= Raid on the White Loft Hotel =

On 13 January 2026, authorities from the Melaka Islamic religious affairs department and the municipal council raided the White Loft Hotel in Malacca, Malaysia. The hotel had allegedly advertised that it was "gay-friendly", and was subsequently closed. On 15 January, the owner had apologized to the Hang Tuah Jaya Municipal Council (MPHTJ) and removed the promotional material. The hotel's license was subsequently suspended pending compliance with the Hotels (MPHTJ) By-Laws 2011.

== Background ==
The White Loft Hotel is a 37-room hotel in Melaka, Malaysia.

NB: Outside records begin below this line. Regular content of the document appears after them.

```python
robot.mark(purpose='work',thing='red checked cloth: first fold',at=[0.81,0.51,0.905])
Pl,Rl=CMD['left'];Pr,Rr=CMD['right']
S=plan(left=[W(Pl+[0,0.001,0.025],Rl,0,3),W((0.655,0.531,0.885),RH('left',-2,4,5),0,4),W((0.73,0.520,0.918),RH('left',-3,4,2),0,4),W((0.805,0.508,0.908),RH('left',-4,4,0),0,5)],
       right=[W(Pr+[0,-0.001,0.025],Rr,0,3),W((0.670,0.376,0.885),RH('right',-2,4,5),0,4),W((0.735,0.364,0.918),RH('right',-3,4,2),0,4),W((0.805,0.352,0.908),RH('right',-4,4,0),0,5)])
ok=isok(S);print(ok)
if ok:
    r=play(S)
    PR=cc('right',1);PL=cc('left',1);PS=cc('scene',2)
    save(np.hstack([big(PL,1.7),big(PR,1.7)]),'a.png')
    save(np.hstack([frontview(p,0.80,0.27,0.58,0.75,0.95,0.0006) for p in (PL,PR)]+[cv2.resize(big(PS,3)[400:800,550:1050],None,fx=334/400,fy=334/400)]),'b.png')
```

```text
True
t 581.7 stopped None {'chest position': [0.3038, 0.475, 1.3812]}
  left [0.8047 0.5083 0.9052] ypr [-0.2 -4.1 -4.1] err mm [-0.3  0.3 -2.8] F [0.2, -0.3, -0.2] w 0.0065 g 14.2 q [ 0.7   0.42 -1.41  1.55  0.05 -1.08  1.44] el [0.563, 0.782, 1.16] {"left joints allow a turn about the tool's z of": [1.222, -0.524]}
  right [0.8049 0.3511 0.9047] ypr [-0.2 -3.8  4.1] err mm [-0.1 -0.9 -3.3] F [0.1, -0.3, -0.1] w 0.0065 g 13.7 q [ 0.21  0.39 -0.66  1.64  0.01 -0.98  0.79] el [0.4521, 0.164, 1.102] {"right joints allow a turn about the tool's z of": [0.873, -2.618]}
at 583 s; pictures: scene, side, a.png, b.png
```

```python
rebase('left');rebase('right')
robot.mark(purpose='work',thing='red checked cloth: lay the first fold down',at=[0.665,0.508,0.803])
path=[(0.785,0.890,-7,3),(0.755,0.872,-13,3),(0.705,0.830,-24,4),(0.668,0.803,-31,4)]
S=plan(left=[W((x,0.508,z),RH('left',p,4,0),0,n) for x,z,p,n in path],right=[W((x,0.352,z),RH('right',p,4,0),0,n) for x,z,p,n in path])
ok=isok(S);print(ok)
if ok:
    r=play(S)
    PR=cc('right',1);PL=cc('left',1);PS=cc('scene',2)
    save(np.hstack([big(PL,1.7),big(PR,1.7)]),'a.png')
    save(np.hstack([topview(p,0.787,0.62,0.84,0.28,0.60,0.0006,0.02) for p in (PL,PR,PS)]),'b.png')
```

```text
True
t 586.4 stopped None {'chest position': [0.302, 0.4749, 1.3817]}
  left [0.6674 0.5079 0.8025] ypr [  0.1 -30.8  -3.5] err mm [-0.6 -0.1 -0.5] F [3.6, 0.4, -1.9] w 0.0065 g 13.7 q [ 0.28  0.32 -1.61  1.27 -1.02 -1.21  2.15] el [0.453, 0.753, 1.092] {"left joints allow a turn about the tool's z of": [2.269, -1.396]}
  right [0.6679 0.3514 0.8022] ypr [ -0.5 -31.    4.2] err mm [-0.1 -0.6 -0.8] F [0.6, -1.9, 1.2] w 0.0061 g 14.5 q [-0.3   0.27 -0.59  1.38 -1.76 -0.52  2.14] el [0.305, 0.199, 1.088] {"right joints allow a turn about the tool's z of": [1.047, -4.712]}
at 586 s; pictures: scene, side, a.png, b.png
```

The hotel's website had listed being "gay-friendly" under a list of services provided, leading to social media criticism.

== Raid ==
The raid was conducted under the Syariah Criminal Offences Enactment (State of Melaka) 1991, including offenses under Section 56 (sodomy), Section 57 (attempted sodomy) and Section 58 (unnatural sexual relations). The premises were empty when officers arrived, and Religious affairs executive councillor Rahmad Mariman noted no violations of the law were found upon inspection.

== Reaction ==
The Small and Medium Enterprises Association of Malaysia (Samenta) condemned the raid and closure ahead of Visit Malaysia Year (VMY) 2026.